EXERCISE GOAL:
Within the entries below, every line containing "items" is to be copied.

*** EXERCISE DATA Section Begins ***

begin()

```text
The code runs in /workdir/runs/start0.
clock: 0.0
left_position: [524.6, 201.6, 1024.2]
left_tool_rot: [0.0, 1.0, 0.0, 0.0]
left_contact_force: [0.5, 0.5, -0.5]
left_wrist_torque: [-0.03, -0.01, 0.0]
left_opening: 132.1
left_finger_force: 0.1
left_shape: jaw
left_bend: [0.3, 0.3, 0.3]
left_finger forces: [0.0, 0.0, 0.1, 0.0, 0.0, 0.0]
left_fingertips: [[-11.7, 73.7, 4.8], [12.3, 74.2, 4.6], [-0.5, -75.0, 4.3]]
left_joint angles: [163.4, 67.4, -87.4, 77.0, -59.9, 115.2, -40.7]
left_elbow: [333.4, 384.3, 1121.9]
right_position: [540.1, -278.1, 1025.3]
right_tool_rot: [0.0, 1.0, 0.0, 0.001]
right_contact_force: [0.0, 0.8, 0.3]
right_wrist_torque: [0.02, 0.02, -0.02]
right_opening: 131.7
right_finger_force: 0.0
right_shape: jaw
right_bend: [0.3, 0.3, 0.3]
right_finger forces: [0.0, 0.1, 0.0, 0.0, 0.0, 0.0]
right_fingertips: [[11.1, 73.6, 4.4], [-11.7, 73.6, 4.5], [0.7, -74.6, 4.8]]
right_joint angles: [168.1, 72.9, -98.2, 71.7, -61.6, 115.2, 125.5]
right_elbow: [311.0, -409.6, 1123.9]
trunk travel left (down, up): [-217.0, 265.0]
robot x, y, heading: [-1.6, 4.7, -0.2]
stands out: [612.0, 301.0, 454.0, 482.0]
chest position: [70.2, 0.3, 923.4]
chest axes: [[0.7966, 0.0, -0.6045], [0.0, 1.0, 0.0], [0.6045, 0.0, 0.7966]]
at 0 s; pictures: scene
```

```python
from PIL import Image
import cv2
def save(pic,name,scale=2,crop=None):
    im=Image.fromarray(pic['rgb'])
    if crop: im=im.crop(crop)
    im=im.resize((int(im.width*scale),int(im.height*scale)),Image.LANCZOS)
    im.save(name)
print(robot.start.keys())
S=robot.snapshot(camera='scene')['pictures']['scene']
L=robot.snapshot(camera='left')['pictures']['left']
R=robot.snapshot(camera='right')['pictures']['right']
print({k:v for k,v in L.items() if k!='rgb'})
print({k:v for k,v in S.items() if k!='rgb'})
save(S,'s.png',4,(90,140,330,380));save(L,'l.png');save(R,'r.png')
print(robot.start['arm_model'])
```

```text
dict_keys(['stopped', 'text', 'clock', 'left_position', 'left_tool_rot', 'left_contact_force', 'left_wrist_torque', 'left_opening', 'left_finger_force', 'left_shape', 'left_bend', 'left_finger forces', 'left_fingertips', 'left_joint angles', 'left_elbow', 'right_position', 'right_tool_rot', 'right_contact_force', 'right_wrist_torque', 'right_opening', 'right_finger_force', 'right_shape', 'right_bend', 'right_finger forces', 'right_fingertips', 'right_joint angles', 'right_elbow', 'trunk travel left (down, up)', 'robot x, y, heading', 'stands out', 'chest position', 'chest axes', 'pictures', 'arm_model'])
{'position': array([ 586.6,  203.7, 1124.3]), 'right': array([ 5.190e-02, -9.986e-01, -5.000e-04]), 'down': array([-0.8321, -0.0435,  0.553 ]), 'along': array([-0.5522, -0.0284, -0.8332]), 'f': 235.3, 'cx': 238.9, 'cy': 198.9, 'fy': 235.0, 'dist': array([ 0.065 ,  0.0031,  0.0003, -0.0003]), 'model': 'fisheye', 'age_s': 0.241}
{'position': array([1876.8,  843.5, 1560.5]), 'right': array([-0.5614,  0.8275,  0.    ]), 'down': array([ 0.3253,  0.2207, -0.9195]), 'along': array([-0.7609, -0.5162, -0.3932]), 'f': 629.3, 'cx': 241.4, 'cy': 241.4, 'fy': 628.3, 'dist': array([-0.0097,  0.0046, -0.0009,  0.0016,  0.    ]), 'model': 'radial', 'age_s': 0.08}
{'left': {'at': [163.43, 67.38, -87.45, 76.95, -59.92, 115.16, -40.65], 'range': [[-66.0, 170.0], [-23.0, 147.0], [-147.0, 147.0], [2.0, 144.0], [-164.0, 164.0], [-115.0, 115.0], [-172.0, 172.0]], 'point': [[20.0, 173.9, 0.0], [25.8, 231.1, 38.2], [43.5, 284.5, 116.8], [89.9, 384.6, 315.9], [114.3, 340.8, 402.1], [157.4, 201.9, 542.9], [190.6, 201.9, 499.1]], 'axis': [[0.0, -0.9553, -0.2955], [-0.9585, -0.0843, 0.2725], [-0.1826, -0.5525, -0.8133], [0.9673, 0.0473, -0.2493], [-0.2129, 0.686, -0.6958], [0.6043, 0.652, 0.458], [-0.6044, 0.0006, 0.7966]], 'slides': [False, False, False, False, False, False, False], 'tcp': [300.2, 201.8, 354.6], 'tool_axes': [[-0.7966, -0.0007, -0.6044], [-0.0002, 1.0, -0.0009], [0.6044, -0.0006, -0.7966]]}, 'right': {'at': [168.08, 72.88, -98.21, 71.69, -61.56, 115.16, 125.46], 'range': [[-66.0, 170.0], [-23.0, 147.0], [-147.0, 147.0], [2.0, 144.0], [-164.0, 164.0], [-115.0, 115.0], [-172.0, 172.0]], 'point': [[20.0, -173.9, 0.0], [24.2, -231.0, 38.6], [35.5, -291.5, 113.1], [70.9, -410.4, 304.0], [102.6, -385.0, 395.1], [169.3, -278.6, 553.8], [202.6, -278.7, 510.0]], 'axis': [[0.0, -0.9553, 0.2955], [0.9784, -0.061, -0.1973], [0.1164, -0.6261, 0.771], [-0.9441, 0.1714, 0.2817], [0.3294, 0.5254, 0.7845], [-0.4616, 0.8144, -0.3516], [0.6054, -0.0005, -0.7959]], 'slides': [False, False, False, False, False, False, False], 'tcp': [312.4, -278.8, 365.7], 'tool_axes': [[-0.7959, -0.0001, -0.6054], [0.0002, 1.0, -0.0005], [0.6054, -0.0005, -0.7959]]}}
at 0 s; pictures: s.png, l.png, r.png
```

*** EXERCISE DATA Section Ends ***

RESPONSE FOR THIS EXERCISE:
print({k:v for k,v in L.items() if k!='rgb'})
print({k:v for k,v in S.items() if k!='rgb'})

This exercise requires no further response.